Overdose deaths have hit an all-time high in the U.S.: over 107,000 in a single year. This crisis has been driven predominantly by opioid-related overdose deaths. With the total number of drug overdose deaths in the U.S. surpassing 1 million since 1999, it’s clear the problem shows no signs of abating.
September is National Recovery Month, a time to celebrate the 22 million Americans in recovery, remember those we have lost to the disease of addiction, and share solutions to prevent overdose deaths and save lives. As part of this important effort, it is critical to pass legislation to help prevent addiction before it begins by expanding access to and use of non-addictive pain management treatments.
How did we get here? For some, it started after being exposed to opioids following a simple surgical procedure. In 2012, there were more than 255 million prescriptions for opioids dispensed in the U.S. — nearly enough for every American adult to have their own personal opioid prescription. Though the healthcare system has made progress in reducing unnecessary prescriptions — as there were 142 million opioid prescriptions dispensed in 2020 — it remains far too difficult for healthcare professionals and patients to choose non-opioids to help manage pain.
Opioid-based drugs are an important option for certain patients, including those dealing with daily excruciating pain. But our healthcare system goes further by encouraging the use of these powerful treatments for acute pain. This has contributed to prescription opioid deaths in the U.S. having quadrupled in the past 15 years.
Many Americans who become addicted to or abuse opioids are first exposed to the drugs during or after surgery. According to one study on prescribing following orthopedic surgery, the average patient was prescribed 80 opioid-based pills — and half of these pills remain sitting unused in medicine cabinets waiting to be misused.
Medicare, which provides insurance for over 62 million beneficiaries, has contributed to this crisis. Medicare’s outdated reimbursement system does not provide adequate reimbursement for non-opioid alternatives used to manage postsurgical pain, meaning that many facilities must cover the cost for non-opioid drugs, devices, and pain management therapies or simply not make these options available to patients and healthcare providers. Unfortunately, this is an increasingly untenable burden as facilities report rapidly declining operating margins, and are forced to simply restrict access to these therapies.
While people, including many healthcare professionals, often think of opioid addiction as an issue mainly affecting younger Americans, approximately 3% of Medicare beneficiaries — or nearly 2 million elderly Americans — live with opioid use disorder — and many more leave bottles of potentially addictive painkillers laying around in their medicine cabinets for family members to access. A recent Office of the Inspector General report found that more than 50,000 Part D beneficiaries overdosed on opioids in 2021.

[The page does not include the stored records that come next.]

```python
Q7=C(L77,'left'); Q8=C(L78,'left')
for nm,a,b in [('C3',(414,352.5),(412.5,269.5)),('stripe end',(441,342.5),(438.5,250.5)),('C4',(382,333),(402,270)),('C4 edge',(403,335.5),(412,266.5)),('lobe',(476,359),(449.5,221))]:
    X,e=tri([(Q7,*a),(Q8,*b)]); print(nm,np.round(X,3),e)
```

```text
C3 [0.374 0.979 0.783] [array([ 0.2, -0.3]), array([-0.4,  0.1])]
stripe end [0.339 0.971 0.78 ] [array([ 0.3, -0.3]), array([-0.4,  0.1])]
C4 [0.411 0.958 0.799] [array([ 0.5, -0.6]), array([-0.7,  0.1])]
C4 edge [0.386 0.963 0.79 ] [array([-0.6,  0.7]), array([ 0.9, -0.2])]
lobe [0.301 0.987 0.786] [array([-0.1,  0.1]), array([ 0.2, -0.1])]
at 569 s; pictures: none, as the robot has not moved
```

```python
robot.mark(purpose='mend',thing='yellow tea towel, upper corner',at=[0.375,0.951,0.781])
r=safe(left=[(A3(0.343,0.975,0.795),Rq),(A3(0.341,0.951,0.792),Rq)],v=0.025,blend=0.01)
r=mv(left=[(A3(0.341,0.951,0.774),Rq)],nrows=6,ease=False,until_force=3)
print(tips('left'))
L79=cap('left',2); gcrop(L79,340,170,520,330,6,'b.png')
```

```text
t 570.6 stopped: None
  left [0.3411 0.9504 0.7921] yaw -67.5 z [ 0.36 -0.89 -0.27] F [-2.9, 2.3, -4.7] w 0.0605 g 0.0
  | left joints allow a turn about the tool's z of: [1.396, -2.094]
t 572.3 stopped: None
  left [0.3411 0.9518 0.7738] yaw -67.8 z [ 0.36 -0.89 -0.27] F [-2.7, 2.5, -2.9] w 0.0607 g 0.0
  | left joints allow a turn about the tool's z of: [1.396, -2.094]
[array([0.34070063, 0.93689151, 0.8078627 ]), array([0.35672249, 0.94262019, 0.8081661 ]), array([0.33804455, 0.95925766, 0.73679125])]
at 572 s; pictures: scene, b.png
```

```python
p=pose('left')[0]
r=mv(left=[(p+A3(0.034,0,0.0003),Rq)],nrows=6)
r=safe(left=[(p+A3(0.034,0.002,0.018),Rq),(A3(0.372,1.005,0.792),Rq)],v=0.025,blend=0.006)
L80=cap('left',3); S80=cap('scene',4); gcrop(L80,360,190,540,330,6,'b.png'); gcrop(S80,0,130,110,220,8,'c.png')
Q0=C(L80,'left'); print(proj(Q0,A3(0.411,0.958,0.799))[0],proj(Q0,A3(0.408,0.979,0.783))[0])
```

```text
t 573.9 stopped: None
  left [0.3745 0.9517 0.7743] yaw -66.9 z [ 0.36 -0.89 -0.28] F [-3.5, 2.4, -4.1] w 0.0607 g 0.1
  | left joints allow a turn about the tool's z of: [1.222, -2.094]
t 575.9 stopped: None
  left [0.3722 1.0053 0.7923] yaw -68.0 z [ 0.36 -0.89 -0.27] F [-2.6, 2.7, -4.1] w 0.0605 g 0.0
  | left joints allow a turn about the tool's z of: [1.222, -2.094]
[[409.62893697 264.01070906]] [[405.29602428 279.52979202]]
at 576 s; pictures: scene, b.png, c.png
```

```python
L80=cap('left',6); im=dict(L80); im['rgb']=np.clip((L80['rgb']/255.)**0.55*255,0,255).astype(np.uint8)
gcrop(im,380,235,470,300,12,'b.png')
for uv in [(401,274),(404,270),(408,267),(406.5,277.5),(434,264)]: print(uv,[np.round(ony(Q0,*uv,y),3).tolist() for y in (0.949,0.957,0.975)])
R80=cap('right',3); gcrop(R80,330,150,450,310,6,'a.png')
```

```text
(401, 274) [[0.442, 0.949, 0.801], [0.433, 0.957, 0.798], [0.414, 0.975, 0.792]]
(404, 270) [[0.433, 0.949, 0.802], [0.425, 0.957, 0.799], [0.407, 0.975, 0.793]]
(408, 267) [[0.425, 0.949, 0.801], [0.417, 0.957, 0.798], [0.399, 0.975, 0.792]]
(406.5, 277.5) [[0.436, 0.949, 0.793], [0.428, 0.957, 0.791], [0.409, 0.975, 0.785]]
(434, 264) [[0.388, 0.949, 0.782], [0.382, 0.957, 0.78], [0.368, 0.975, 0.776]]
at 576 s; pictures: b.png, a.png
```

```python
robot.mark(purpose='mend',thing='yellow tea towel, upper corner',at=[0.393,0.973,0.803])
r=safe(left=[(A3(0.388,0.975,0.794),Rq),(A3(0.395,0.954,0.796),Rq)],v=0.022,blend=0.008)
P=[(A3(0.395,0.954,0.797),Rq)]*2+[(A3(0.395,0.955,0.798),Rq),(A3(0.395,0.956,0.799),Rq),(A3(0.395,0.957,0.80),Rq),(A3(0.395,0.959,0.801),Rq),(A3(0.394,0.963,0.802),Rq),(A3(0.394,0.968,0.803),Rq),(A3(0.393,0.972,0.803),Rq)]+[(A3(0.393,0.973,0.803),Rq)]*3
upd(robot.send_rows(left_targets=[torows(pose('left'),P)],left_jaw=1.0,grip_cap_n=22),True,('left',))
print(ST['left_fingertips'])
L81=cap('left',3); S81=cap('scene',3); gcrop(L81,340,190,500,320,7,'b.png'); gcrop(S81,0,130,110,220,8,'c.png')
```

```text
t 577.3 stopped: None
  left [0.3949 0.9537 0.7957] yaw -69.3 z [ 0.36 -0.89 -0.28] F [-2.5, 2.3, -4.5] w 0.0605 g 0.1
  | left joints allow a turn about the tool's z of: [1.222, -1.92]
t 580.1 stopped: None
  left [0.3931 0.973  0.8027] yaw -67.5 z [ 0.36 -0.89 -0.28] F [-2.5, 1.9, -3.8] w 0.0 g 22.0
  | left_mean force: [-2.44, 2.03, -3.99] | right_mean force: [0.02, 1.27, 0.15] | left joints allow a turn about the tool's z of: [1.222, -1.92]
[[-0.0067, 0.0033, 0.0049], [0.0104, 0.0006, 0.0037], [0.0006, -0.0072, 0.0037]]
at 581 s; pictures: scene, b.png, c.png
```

Non-opioid alternatives, on the other hand, can help patients manage pain while reducing the risk of patients developing an opioid use disorder. This approach to pain management can save lives.
I am hopeful that our country will soon turn the corner on this epidemic. To do so, we need to prevent addiction whenever possible – whether among the broader population or specific groups like older Americans.
We can do this with the help of a bipartisan bill that is quickly gaining ground in Congress. If signed into law, the Non-Opioids Prevent Addiction in the Nation (NOPAIN) Act (S. 586/H.R. 3259) would help ensure that every Medicare beneficiary has access to safe, effective non-opioid drugs and devices. By removing barriers to opioid alternatives in ambulatory surgical centers and hospital outpatient department settings, the widely supported legislation would empower more patients and their healthcare providers to choose non-addictive pain management approaches. Importantly, the legislation does not prevent or minimize access to prescription opioids when it is clinically appropriate; it simply levels the playing field, creating more choice for patients and medical providers.
Healthcare providers and patients should have a say over which treatment options are best for them — not Medicare payment policy alone. With over 43 opioid prescriptions written for every 100 Americans in 2020, it’s clear this broken system is only worsening the opioid epidemic.
This bill has already gained the support of over 110 members in the House and half of the Senate. It has also been endorsed by various medical organizations, including the American Medical Association and the American Society of Anesthesiologists. I thank all these champions for joining the fight against addiction and overdose. I urge every lawmaker on Capitol Hill and every healthcare organization to join the growing numbers supporting this critically important legislation.
With healthcare providers and patients having more choice in the direction of their treatment plans, we could be one step closer to reigning in the out-of-control opioid epidemic.
Chris Fox is executive director for Voices for Non-Opioid Choices.